William Saletan on the Forced Marriage of Stem Cell Opponents
Tuesday morning, I drive past the White House on my way to a stem-cell hearing on Capitol Hill. It feels like one of those basketball playoff series that go back and forth from one city to the other. A month and a half ago, proponents of embryonic stem cell research—for simplicity's sake, I'll call them the pros—pushed a research funding bill through the House, establishing their supremacy in Congress. Then the series moved to the White House, where the antis scored a victory as President Bush pledged to veto the bill.Now the series moves back to Congress.

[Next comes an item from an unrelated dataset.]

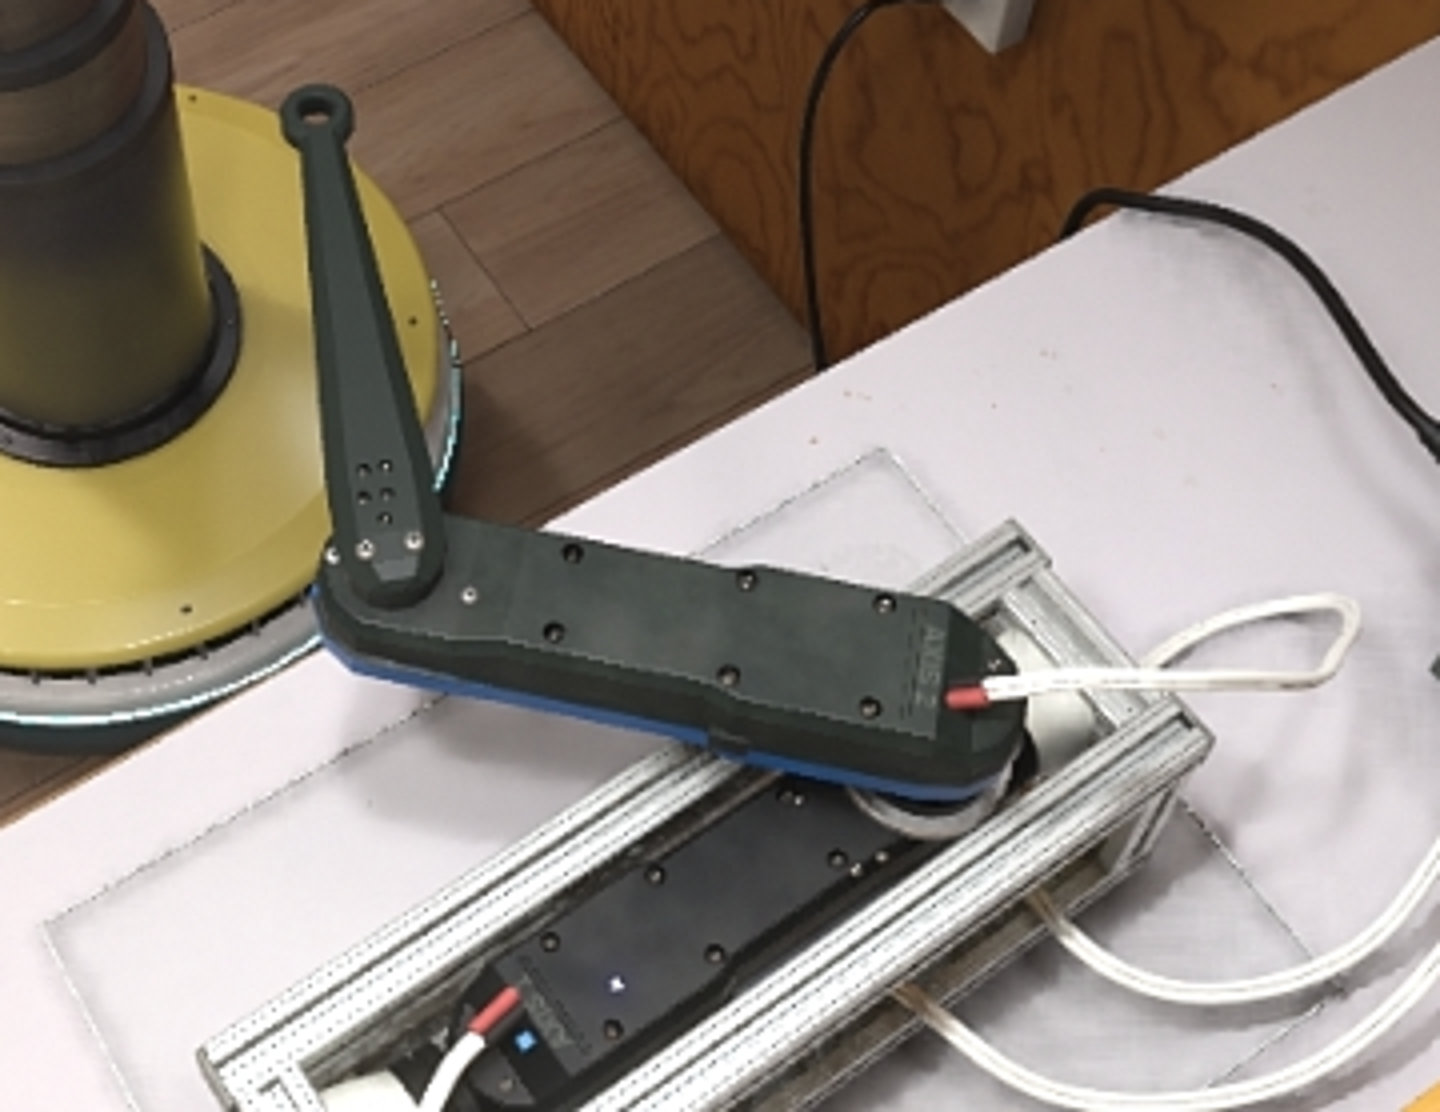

The pros have orchestrated this hearing. All the senators present are on their side, as are three of the four advocates scheduled to testify. The lone anti witness, Stanford biologist Bill Hurlbut, serves on Bush's bioethics council but opens his remarks by quoting President Clinton's. That's what you have to do in the other team's building.
But it turns out that the pros aren't in control of this game. In fact, it isn't a game, and this is no longer a series. It has become a dialogue, born of each team's failure to eliminate the other. The pros, by winning a referendum in California last fall and passing the House bill, have forced the antis to propose alternative, non-lethal ways of getting embryonic stem cells. The antis, by offering four such ideas in a report from Bush's bioethics council, have forced the pros to apply their scientific ingenuity to those ideas. The ethics and the science are all mixed up. It's beautiful.